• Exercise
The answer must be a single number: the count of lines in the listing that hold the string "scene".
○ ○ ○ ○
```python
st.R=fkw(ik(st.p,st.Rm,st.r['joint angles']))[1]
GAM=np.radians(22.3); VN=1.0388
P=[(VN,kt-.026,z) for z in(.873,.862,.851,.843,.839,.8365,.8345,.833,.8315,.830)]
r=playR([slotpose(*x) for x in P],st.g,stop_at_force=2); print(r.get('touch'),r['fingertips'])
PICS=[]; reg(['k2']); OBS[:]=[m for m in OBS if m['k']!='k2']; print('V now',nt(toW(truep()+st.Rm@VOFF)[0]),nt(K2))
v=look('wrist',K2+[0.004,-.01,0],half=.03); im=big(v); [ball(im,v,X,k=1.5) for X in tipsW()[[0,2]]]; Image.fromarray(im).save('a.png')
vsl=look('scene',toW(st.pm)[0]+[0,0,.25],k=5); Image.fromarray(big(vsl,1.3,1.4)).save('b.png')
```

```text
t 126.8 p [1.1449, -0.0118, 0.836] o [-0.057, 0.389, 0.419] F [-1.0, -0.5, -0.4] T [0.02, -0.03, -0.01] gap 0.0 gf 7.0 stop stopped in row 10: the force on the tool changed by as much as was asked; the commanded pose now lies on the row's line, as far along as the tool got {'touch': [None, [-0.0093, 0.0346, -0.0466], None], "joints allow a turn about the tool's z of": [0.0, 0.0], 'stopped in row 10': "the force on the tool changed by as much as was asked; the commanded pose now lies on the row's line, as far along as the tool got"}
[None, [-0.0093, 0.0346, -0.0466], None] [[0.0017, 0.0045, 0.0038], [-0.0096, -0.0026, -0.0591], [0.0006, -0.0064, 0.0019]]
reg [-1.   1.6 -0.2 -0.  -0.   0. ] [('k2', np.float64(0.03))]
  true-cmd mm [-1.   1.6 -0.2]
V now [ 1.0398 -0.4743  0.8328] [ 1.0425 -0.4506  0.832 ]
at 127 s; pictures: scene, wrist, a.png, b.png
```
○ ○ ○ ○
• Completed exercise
2